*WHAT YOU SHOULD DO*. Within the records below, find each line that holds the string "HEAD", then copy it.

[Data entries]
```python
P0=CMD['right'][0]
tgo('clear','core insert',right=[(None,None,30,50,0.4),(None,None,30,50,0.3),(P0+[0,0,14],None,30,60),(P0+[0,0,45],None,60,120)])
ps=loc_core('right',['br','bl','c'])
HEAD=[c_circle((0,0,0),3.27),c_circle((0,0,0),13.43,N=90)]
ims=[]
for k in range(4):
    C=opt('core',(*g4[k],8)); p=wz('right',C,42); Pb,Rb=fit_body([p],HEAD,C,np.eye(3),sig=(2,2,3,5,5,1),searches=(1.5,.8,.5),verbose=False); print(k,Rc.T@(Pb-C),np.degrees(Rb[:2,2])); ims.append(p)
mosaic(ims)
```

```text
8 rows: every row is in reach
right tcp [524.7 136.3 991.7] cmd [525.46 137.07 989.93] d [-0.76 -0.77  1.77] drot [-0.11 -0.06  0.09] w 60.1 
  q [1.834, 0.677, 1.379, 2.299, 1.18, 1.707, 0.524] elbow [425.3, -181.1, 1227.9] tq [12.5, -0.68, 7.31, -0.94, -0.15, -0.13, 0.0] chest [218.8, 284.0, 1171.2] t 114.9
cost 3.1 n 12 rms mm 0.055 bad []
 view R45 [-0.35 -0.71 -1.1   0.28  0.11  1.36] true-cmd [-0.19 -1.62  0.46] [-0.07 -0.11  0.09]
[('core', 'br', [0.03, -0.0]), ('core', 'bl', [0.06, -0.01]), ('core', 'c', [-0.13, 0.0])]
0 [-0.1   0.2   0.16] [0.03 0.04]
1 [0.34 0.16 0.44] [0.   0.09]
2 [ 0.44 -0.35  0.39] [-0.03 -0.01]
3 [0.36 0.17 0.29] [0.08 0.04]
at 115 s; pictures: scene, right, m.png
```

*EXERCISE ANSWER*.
HEAD=[c_circle((0,0,0),3.27),c_circle((0,0,0),13.43,N=90)]
    C=opt('core',(*g4[k],8)); p=wz('right',C,42); Pb,Rb=fit_body([p],HEAD,C,np.eye(3),sig=(2,2,3,5,5,1),searches=(1.5,.8,.5),verbose=False); print(k,Rc.T@(Pb-C),np.degrees(Rb[:2,2])); ims.append(p)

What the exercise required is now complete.